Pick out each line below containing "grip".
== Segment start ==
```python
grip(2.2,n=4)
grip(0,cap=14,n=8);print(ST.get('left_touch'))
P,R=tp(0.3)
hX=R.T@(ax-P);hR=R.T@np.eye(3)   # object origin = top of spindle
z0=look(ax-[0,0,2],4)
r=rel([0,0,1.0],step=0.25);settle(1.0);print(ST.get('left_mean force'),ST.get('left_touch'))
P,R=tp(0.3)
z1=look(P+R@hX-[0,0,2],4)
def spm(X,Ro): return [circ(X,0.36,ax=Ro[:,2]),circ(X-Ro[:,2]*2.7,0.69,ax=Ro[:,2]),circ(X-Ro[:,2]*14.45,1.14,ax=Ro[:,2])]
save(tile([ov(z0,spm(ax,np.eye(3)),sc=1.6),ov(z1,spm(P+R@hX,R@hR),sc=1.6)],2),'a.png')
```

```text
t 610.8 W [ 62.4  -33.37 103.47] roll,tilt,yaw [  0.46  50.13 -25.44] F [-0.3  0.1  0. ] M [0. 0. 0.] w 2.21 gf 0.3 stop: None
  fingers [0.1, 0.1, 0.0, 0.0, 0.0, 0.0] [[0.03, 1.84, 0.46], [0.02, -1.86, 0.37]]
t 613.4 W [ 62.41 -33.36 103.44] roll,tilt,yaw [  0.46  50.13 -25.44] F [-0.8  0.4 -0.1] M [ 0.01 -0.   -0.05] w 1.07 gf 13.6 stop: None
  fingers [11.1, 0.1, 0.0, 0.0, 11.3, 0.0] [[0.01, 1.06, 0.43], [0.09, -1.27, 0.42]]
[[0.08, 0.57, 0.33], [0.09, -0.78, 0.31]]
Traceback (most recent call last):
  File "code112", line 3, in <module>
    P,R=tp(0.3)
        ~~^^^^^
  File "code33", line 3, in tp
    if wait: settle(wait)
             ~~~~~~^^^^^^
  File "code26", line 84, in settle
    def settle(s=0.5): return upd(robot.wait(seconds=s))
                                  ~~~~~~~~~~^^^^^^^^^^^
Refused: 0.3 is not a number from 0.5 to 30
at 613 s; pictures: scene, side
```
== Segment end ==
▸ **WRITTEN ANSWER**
grip(2.2,n=4)
grip(0,cap=14,n=8);print(ST.get('left_touch'))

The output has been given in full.